When I was little I dreamt of living on the edge of the wilderness. Now I do. My art studio /cottage /spare bedroom/ when I fight with my husband is 266 square feet of my heaven. It faces the meadow. Out the grid windows is my small kitchen garden, white picket fences and a dedicated area for ashes of our beloved dead. I have Scout buried on our back yard side. A tiny fertile garden with delphiniums asters, daisies, pink climbing roses, zinnias, hollyhocks, sunflowers, peonies, iris, lavender, rosemary, thyme, chives, sage line the fence. I have a small version of an old fashioned English garden with its bounty bursting through the fences, beyond is the wild, just as I dreamt of. I have a 1880s coal stove sitting in the south western corner, where I burn almond kindling in lu of smoking. I have to crack the window though or I’ll die of carbon monoxide poisoning. The fire is to help warm me, but mostly to soothe my spirit. Staring into the flames helps.

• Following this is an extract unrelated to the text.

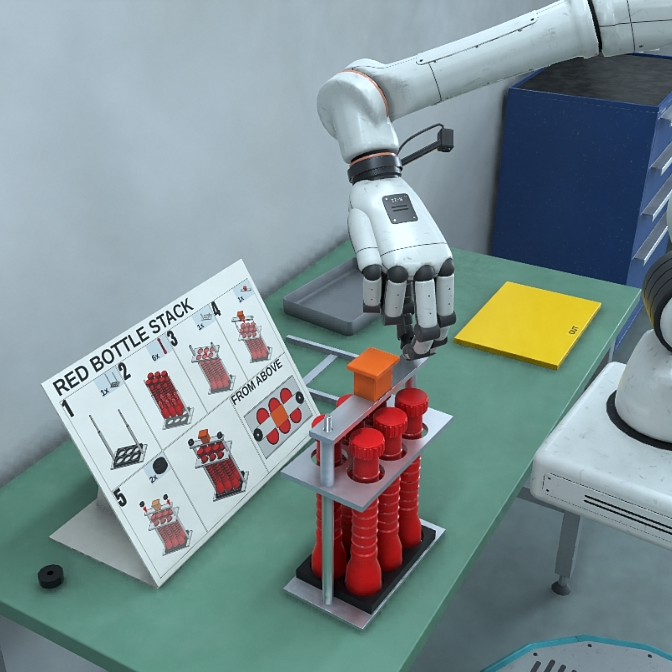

I finally have a room of my own and I come here whenever possible to connect with that divine power that created me. This place is my sanctuary and it has been a long journey here. I fear this is only a pit stop, a resting place. I hope to remain for a long delicious time. When we moved to the Inn’s Barn 12.5 years ago I recall looking over the fence and thinking of it (the fence) as the border to heaven, behind it a vast wilderness, a couple of houses and to the east a huge meadow. Boundless. I read CS Lewis’s book “The Great Divorce“. and I thought of the fence as the boundary to heaven. –”There are only two kinds of people in the end: those who say to God, ‘Thy will be done,’ and those to whom God says, in the end, ‘Thy will be done.’” However, the narrator’s descriptions of sin and temptation will hit quite close to home for many readers. Lewis has a genius for describing the intricacies of vanity and self-deception, and this book is tremendously persistent in forcing its reader to consider the ultimate consequences of everyday pettiness. –Michael Joseph Gross –
Now I’m on the other side of the fence, the Heaven side. I know I’m an eternal being over here, not without growing pains and afflictions, but with the knowledge, that no matter what happens to me, no matter what I choose, no matter how sick or well I am, I am an eternal being. I will eternally remain my creators. My one true vocation is to listen with all aspects of my receptors, all of my senses for the next indicated sign. I am to love forgive and serve. All things I knew would bring me misery. So, I avoided them at all costs, I now work vigorously to accept and understand and to obediently observe.
I have spent too many years on the other side being petty I suppose and sometimes still do. I am so glad to be on this side of the fence.